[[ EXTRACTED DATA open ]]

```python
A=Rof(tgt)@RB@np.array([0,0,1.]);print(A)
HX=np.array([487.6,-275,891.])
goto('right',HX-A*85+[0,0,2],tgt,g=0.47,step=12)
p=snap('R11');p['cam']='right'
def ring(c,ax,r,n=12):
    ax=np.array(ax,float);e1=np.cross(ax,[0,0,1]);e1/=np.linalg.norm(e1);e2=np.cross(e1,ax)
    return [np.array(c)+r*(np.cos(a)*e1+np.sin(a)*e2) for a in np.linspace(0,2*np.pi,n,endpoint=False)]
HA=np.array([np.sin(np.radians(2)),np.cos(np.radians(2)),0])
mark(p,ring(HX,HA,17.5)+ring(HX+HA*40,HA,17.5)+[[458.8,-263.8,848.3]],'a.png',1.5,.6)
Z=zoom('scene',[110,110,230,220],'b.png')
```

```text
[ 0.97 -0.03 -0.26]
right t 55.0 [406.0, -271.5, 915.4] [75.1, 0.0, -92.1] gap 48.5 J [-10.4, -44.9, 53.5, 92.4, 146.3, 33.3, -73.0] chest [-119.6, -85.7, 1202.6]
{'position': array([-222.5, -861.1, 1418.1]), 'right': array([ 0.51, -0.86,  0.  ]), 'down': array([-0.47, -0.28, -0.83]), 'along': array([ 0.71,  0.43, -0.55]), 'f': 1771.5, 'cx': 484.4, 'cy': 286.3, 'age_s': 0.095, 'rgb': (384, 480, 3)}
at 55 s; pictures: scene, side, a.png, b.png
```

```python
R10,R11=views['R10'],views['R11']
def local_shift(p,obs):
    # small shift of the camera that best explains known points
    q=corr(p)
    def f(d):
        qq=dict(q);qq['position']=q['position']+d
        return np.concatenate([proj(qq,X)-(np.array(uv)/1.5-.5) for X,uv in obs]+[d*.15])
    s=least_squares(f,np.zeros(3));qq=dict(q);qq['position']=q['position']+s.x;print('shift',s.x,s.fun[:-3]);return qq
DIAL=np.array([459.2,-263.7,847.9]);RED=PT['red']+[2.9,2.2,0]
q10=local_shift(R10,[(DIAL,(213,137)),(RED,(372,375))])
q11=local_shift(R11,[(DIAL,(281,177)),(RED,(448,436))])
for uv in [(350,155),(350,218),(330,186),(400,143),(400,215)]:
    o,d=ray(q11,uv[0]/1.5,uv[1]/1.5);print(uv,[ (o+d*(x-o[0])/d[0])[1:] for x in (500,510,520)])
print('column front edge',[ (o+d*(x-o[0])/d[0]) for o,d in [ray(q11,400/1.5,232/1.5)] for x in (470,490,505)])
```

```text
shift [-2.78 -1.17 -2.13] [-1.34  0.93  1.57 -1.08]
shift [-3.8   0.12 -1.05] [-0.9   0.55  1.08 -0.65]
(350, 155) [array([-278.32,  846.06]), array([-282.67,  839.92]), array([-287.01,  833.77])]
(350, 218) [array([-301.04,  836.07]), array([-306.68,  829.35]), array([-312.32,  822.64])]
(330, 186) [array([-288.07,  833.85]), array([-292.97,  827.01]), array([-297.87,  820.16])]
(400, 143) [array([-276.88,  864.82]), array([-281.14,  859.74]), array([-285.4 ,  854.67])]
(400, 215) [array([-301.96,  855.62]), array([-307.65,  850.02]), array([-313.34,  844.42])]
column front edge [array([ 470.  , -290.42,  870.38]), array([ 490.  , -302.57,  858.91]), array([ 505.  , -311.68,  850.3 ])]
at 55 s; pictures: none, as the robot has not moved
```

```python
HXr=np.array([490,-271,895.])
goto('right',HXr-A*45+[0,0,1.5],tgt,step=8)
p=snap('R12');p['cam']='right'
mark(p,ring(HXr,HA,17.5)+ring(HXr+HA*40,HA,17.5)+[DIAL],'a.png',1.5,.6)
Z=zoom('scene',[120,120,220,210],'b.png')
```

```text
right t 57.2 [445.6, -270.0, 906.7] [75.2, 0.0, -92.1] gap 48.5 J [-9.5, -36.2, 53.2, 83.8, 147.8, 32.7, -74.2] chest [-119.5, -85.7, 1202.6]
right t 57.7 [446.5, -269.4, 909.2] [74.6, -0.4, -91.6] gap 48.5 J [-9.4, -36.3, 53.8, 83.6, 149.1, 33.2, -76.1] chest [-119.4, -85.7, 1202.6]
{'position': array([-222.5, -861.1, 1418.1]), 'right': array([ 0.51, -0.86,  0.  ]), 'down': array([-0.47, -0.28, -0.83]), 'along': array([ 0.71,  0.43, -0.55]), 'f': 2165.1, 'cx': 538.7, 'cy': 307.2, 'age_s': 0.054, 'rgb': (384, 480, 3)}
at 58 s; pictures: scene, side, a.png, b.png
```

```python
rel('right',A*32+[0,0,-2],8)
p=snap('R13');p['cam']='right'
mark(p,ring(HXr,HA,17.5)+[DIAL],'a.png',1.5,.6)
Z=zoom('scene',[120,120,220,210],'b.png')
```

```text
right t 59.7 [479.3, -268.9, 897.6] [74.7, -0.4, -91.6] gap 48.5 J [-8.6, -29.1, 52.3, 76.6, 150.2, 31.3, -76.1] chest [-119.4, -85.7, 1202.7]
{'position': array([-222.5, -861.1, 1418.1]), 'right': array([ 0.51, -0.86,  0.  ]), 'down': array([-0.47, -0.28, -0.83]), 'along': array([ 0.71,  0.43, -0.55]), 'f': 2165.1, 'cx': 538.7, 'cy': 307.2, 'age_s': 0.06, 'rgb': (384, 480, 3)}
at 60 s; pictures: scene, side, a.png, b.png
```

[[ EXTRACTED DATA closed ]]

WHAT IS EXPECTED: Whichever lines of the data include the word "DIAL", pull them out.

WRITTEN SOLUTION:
DIAL=np.array([459.2,-263.7,847.9]);RED=PT['red']+[2.9,2.2,0]
q10=local_shift(R10,[(DIAL,(213,137)),(RED,(372,375))])
q11=local_shift(R11,[(DIAL,(281,177)),(RED,(448,436))])
mark(p,ring(HXr,HA,17.5)+ring(HXr+HA*40,HA,17.5)+[DIAL],'a.png',1.5,.6)
mark(p,ring(HXr,HA,17.5)+[DIAL],'a.png',1.5,.6)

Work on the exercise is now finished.